Presentations including Talks and Tutorials and Teaching:

  • Invited presentation (20 min) entitled: The Cardiovascular Gene Ontology Annotation Initiative, at the Cardiovascular Initiative Workshop, Human Proteome Organisation 7th Annual World Congress, August 2008 Amsterdam.

Poster presentations:

  • The Cardiovascular Gene Ontology Initiative, Ruth Lovering, Varsha Khodiyar, Daniel Barrell, Emily Dimmer, Peter Scambler, Mike Hubank, Rolf Apweiler, Philippa Talmud. 77th European Atherosclerosis Society Meeting, April 2008, Istanbul, Turkey.
  • The Cardiovascular Gene Ontology Initiative, Ruth Lovering, Varsha Khodiyar, Daniel Barrell, Emily Dimmer, Peter Scambler, Mike Hubank, Rolf Apweiler, Philippa Talmud. UCL Cardiovascular Science and Medicine day, June 2008, London, UK.
  • Participate in the Cardiovascular Gene Ontology Annotation Initiative, Ruth Lovering, Varsha Khodiyar, Emily Dimmer, Daniel Barrell, Peter Scambler, Mike Hubank, Rolf Apweiler, Philippa Talmud. Human Proteome Organisation 7th Annual World Congress, August 2008 Amsterdam, Netherlands.

Other Highlights

Ontology Development Contributions:

The BHF-UCL team have made 93 Source Forge request (to 18/09/08) which has led to the creation of 183 new GO terms. Many of these requests were specific to cardiovascular processes, for example several led to substantial improvements in the terms available to describe plasma lipoprotein particles and the processes involved in the assembly, disassembly, modification and transport of these particles. (Note that plasma lipoprotein particles are often indicators of cardiovascular disease risk).

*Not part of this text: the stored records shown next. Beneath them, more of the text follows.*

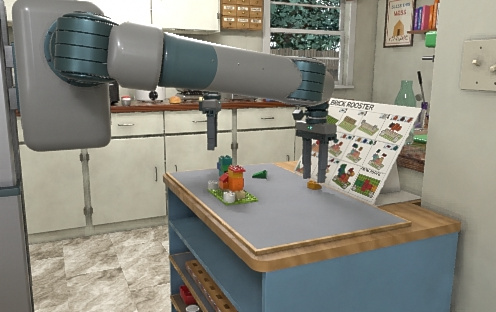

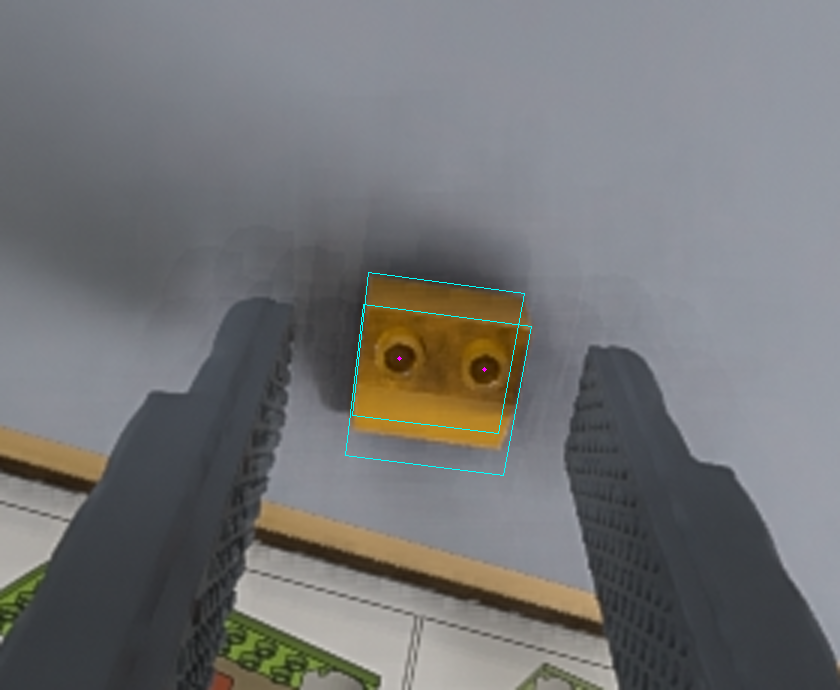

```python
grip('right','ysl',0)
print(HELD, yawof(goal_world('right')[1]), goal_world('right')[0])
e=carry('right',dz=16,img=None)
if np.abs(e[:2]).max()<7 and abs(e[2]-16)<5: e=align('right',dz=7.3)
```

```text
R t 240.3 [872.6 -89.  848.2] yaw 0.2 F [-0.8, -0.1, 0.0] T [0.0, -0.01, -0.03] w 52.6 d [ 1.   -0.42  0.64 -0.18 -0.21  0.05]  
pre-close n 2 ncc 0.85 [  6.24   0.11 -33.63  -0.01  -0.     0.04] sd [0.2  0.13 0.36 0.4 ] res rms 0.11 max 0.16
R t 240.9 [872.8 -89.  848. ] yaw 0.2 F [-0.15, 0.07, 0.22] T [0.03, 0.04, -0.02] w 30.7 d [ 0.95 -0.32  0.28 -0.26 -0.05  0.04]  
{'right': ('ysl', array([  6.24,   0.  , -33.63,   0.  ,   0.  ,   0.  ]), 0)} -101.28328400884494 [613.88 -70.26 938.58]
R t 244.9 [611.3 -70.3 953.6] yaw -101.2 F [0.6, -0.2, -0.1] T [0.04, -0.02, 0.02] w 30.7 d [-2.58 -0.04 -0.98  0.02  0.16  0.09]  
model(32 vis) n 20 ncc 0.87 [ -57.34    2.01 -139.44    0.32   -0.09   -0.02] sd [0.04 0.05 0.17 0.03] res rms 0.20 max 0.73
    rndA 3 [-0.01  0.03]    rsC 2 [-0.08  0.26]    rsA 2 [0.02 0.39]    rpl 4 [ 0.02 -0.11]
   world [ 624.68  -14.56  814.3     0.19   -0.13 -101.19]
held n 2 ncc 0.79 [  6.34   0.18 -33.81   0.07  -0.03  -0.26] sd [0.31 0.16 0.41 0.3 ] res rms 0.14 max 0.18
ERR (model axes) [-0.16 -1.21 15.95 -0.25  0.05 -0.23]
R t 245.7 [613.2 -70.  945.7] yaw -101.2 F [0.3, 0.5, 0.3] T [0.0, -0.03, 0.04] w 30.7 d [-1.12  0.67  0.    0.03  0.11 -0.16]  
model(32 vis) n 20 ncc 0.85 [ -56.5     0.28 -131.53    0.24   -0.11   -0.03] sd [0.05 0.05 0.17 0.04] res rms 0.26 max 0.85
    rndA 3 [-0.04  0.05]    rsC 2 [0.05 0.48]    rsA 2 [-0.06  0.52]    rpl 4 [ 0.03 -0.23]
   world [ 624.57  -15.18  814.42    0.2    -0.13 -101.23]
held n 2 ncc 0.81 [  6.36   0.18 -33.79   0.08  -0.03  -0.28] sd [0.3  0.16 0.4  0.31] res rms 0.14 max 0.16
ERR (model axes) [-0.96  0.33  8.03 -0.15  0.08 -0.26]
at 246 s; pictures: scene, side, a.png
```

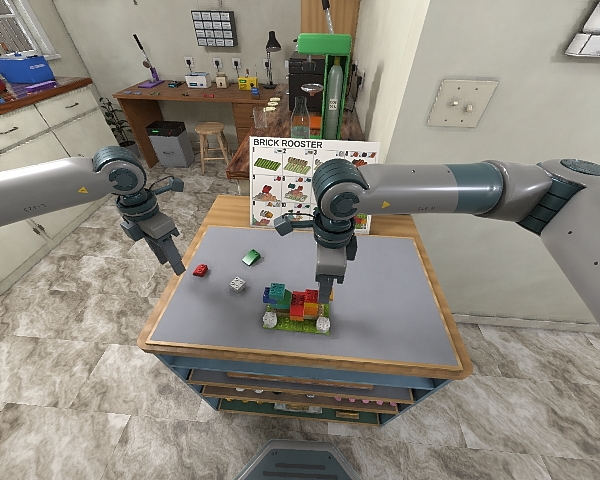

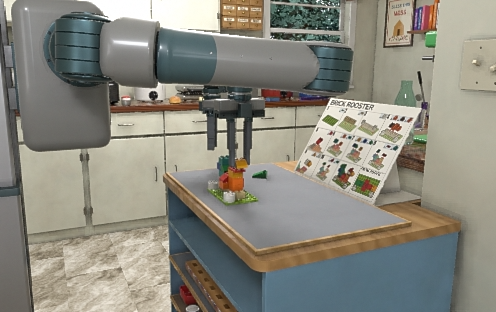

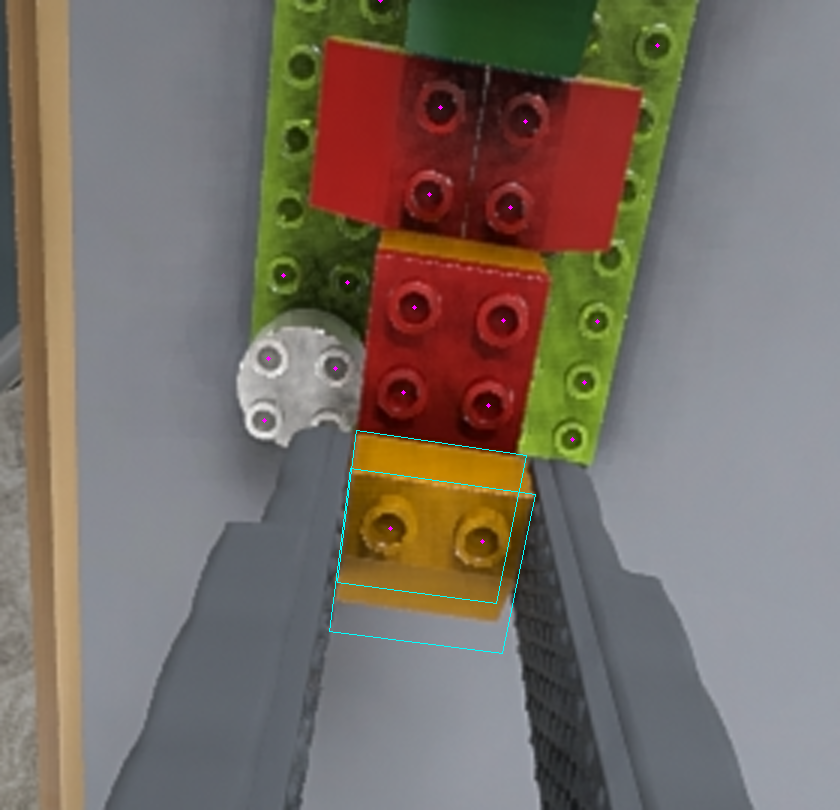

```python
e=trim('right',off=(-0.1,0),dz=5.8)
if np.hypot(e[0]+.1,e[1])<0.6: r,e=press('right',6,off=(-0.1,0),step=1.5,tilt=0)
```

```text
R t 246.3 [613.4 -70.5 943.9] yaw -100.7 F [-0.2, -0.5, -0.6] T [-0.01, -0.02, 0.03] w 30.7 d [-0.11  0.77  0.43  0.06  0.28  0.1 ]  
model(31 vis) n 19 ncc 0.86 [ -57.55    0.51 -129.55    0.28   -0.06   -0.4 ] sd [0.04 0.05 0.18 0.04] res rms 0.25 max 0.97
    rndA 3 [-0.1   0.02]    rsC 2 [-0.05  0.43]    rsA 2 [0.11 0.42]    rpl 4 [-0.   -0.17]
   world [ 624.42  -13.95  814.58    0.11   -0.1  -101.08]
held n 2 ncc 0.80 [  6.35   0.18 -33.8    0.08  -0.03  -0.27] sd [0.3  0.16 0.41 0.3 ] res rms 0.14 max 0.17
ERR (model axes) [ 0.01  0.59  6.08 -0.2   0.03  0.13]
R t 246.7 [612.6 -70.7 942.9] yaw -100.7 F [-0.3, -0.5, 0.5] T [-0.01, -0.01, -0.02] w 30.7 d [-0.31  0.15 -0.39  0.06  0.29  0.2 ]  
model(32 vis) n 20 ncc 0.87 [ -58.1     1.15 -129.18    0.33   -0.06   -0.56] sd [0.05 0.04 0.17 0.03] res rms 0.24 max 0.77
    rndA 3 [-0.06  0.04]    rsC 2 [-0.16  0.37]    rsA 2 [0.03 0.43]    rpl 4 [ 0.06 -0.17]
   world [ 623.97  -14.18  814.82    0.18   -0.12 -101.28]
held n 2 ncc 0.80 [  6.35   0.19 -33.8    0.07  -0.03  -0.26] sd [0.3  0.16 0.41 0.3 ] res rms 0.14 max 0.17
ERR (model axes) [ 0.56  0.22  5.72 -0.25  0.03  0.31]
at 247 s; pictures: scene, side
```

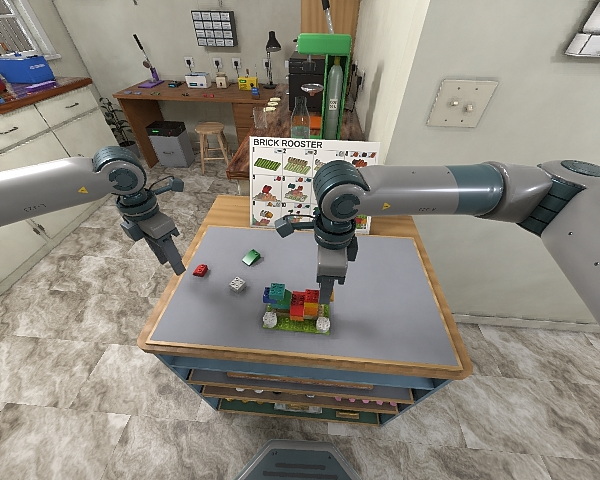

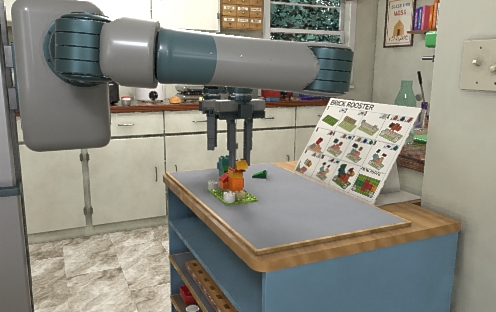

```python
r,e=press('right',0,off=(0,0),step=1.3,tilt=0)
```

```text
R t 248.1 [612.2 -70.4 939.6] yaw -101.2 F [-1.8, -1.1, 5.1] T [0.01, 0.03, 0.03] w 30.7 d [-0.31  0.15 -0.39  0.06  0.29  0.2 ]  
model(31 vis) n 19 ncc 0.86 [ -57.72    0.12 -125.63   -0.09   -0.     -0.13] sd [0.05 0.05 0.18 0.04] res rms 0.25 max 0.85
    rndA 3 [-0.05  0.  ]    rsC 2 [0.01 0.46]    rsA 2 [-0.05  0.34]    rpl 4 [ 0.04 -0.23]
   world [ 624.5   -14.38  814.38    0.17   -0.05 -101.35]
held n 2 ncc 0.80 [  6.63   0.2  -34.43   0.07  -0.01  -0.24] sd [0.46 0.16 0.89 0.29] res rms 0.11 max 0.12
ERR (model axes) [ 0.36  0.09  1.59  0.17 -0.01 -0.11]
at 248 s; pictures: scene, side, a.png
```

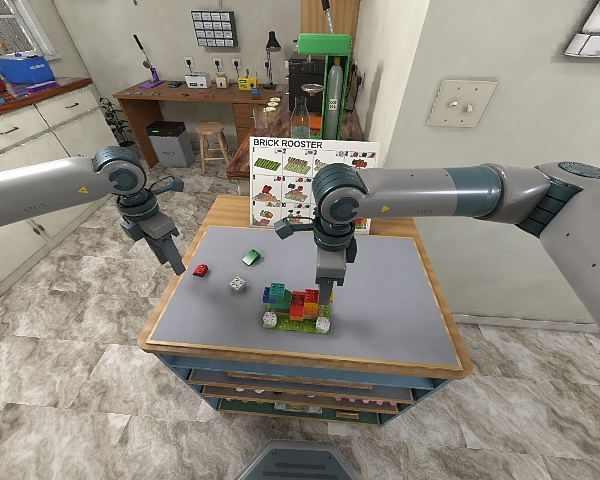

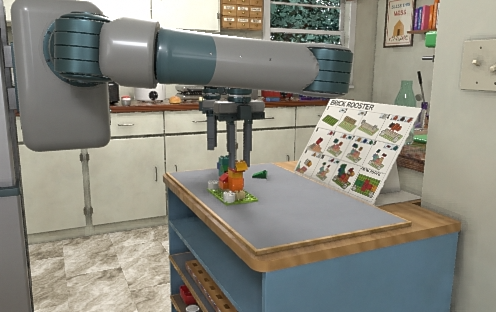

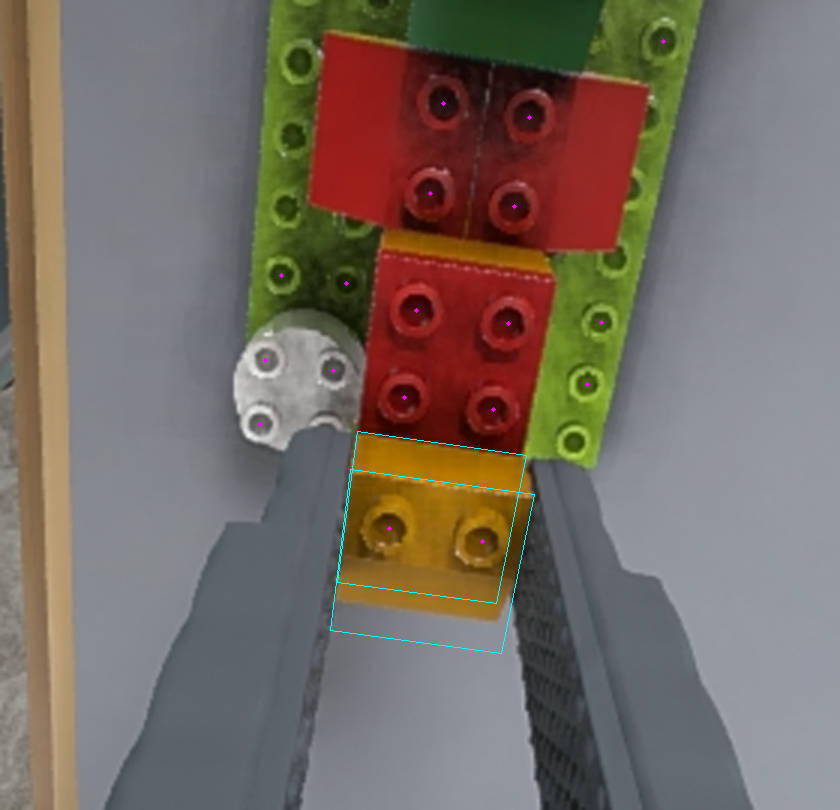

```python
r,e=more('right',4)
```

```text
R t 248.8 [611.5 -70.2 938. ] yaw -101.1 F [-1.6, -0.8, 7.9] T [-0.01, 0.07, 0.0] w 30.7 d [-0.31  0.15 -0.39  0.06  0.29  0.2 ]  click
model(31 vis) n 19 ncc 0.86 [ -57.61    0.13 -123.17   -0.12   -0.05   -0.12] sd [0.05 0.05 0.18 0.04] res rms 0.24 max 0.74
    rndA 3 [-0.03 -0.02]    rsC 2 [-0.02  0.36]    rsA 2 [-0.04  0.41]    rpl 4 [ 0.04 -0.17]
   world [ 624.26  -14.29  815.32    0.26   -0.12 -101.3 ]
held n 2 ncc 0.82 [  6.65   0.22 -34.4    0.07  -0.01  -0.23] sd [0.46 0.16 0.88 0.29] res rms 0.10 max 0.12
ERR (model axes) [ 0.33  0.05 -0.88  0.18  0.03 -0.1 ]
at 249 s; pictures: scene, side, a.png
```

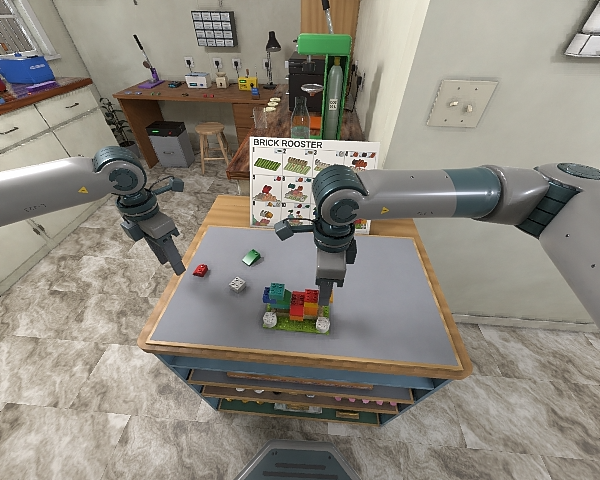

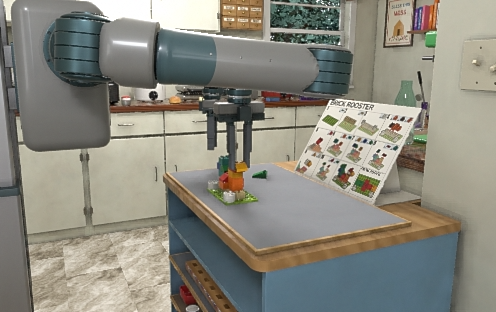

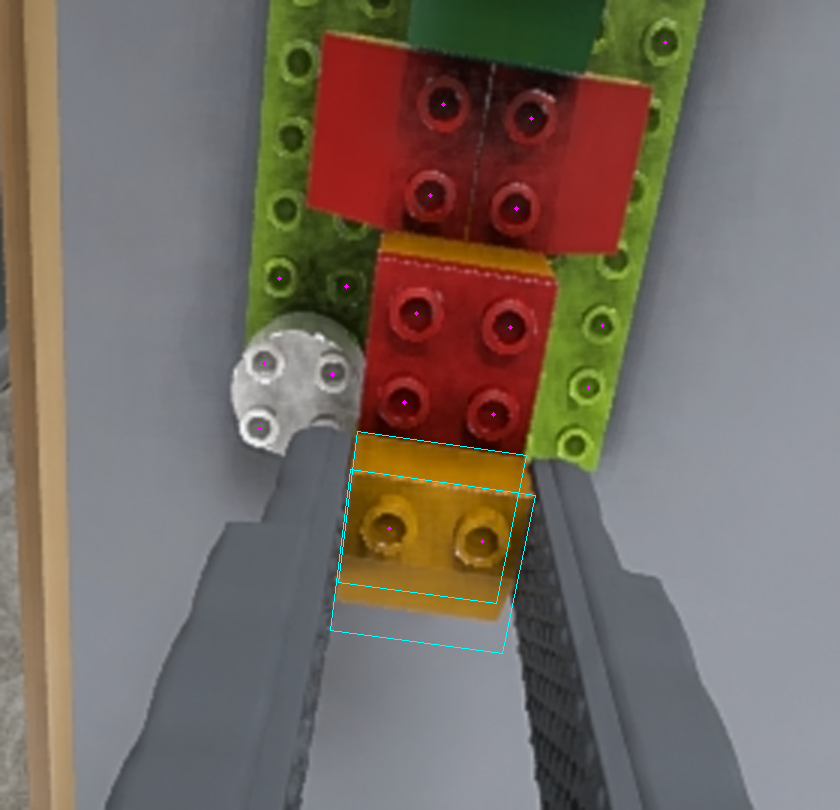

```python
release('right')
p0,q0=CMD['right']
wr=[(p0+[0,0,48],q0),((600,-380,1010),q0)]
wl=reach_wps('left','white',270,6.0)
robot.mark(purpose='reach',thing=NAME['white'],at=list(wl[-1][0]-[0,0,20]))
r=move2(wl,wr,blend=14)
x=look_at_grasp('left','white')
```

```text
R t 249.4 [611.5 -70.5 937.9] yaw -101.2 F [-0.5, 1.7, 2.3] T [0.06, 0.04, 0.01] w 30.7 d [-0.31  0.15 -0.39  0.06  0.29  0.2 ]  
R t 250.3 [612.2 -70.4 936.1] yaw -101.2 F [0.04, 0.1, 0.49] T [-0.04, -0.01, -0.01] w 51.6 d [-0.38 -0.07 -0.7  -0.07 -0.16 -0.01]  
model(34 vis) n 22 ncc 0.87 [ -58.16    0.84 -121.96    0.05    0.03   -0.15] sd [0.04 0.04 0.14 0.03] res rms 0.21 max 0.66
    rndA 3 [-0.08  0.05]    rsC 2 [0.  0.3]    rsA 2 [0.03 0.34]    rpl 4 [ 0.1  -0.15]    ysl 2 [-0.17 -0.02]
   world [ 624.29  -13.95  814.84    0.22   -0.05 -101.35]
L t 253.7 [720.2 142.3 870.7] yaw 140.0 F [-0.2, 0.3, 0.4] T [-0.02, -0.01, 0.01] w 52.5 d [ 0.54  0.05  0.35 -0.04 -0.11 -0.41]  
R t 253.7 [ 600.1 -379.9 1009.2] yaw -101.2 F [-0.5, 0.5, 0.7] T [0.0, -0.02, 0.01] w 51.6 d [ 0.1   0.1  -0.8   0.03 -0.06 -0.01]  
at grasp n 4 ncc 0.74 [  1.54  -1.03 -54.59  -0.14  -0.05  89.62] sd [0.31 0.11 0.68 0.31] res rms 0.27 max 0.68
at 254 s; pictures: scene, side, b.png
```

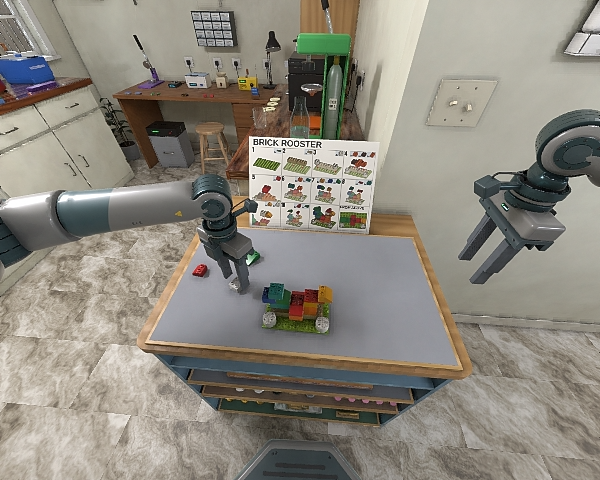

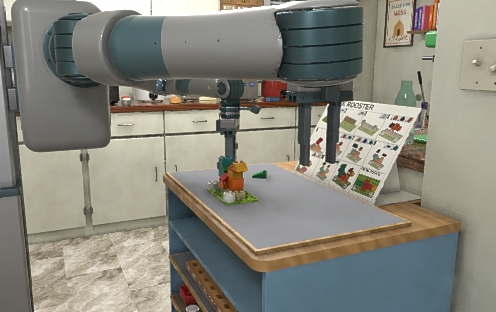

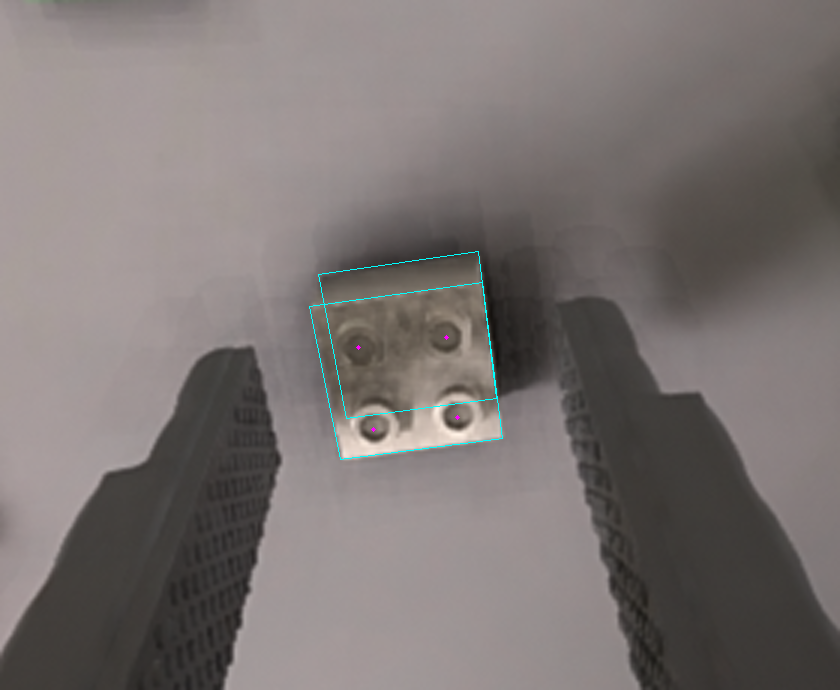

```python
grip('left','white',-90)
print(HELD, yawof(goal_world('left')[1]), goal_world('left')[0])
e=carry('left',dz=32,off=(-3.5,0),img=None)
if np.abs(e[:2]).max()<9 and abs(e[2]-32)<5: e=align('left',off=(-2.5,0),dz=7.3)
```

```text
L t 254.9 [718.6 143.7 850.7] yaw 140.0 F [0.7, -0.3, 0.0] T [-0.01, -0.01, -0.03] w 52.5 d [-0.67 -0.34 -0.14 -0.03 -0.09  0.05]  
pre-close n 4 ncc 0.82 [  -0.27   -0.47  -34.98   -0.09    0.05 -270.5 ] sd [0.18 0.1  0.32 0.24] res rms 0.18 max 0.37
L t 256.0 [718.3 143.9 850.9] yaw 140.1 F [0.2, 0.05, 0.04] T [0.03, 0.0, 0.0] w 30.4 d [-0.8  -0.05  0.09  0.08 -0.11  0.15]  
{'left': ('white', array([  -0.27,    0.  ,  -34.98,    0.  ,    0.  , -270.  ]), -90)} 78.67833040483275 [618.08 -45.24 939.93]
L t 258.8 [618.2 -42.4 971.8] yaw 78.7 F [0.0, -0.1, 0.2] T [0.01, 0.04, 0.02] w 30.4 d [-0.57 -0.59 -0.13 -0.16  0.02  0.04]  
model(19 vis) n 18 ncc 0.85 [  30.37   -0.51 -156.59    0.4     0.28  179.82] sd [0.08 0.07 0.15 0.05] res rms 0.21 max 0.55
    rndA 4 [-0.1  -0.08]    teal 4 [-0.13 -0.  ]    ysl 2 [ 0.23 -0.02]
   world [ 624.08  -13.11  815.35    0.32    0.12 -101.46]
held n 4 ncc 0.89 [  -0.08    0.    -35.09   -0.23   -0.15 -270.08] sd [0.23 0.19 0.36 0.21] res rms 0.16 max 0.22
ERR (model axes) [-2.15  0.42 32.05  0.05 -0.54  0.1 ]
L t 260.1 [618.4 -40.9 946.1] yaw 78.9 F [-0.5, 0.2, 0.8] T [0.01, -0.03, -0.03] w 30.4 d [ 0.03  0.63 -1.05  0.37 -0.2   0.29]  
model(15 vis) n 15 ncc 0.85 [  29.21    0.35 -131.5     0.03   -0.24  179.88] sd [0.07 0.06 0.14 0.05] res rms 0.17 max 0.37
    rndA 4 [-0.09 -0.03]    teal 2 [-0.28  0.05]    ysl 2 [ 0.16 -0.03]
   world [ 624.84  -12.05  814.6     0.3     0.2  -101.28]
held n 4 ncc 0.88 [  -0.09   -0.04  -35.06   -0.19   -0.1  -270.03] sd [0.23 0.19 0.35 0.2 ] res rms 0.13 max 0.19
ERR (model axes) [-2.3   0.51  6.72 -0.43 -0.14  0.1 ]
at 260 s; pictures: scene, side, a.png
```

Annotation Outreach and User Advocacy Efforts:

The UCL GO curators are closely associated with the Cardiovascular Genetics group at UCL and have given 2 presentations at their group meetings. During one of these group meetings the annotation of the APOA family was discussed and modifications to the annotation of these genes were made to reflect this discussion.

Other Highlights:

Five cardiovascular-related societies or groups have given their support to this project and now provide a direct link to our website and help with the promotion of our Newsletter. To date the Initiative has circulated three newsletters, in April 2008, July 2008, October 2008, by direct email to the International Advisory Committee and individuals who have expressed an interest in this project; by indirect email, though the mailing lists of several cardiovascular related societies, as hardcopies at meetings and through our web site.